DOI10.3366/ajicl.2019.0283
Date01 August 2019
Pages446-465
Published date01 August 2019
INTRODUCTION

The setting up of transnational governance structures remains one of the key components of political development in postcolonial Africa. The design of these structures has also pushed to the fore the imperative of strengthening their competences to address many of Africa's developmental challenges. At both the continental and sub-regional levels, a raft of legal instruments exists to stress the central role of normative institutions in fostering such agenda. At the heart of the development of transnational structures is the issue of compliance, an act that has been described as a ‘normal organisational presumption’.1 The relationship between member states and transnational norms has thus over the years occupied a central position in the discourse of international law and international relations. The presumption that ‘almost all nations observe almost all the principles of international law and almost all their obligations at the same time’2 has not always proved positive. The reality of recurrent non-compliant behaviour has ensured the broadening of the consideration of why states comply or fail to comply, the role of non-state actors, the effectiveness of sanctions for non-compliance, and the need for designing a multifaceted ‘toolbox’ for managing the politics of adherence with transnational norms.3

In the African context, the high incidence of non-compliance with regional norms remains a major issue.4 The routine disregard of organisational norms and the pervasive delay in attaining key integration targets and goals have pushed to the fore the need to pay attention to the specific factors undercutting commitment. The peculiarity of the multilevel governance structure of African integration suggests the importance of devising suitable measures for ensuring compliance. In this regard, the compliance milieu in Africa is defined by national, sub-regional and continental structures that in theory should be collaborative but in most cases are competitive and working at cross purposes. The lack of clear and workable harmonisation frameworks at the sub-regional and continental levels is, therefore, a major impediment.5 Underlining this lack of coordinative engagement are other factors such as the non-conferral of requisite authority to regional institutions, little or no technical capacity at national and/or regional institutions, vagueness of treaty language on enforceability and the lack of political will to comply.6 These obstacles thus require a concerted approach that re-evaluates the modus of interface between stakeholders and the normative principles governing the African integration process.
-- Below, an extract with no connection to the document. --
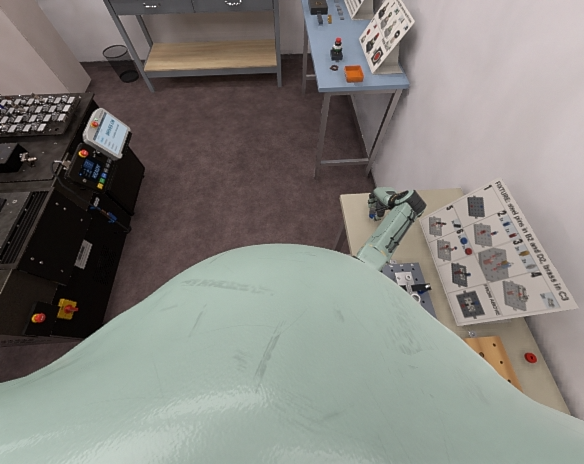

In other words, the terms of engagements have to be reframed in order not only to take into account the peculiarities of the African integration process but also make compliance less complicated.
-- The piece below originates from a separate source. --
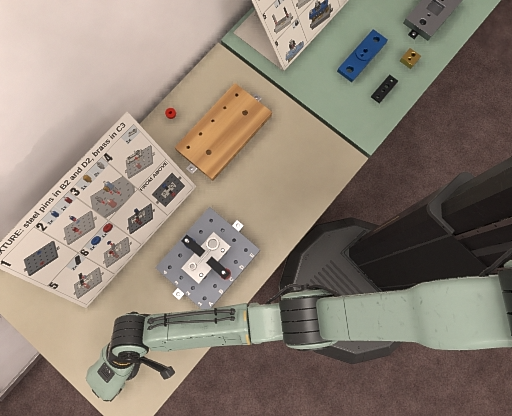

In addressing the foregoing, this article starts with a discussion on the nature of adherence with transitional norms in Africa by looking at the theoretical context and challenges obfuscating effective compliance. It then proceeds to examine the specific measures that should guide the reframing of the operational paradigm of compliance in Africa. It ends with a brief conclusion.

THE NATURE OF COMPLIANCE WITH REGIONAL NORMS IN AFRICA Compliance Theories

There are a number of theories underpinning compliance with international law. For the purpose of this article, only three of such theories will be briefly discussed. These are the rational choice, the managerial and the legitimacy theories.

The rational choice theory is based on the assumption that self-interest is often at the core of non-compliant behaviour.7 To remedy this, the theory offers two strategies: the deviant-centred strategy and the complier-centred strategy.8 The deviant-centred strategy proposes that, if self-interest is the primary reason for non-compliance, then institutional design should aim to put in place measures that increase the motivation for compliance.9 Crafting such a motivation will, however, vary, depending on the interests of member states. Because of its custom-built allowance for motivation, this theory prescribes coercive measures of enforcement for any deviation from laid down principles.10 The complier-centred strategy on the other hand eliminates the prospect of self-interest and motivations by assuming that an association of like-minded entities will ensure compliance.11 To guarantee this, the complier-centred strategy prescribes that members must go through some sort of screening or vetting process.12 An example is the strict membership criteria of the European Union (EU).13

The managerial theory rejects the claim that non-compliance is a result of the calculated interests of member states.14 According to this theory, the question of interest is superfluous since concerns of member states are usually dealt with during negotiations preceding the enactment of treaties.15 Therefore, the failure to adhere to treaty regulations stems from factors ranging from the ambiguity of treaty language, lack of financial or administrative capacity for implementation, and the absence of ‘a period of transition’ between the adoption of the treaty and the expected time of compliance.16 To address these, this theory de-emphasises formal enforcement measures by advocating an interactive approach which accentuates cooperation between organisations and states and states inter se.17 In specific terms, Chayes and Chayes argue that managerial compliance is best achieved through the following measures: transparency, dispute settlement, capacity building and persuasion.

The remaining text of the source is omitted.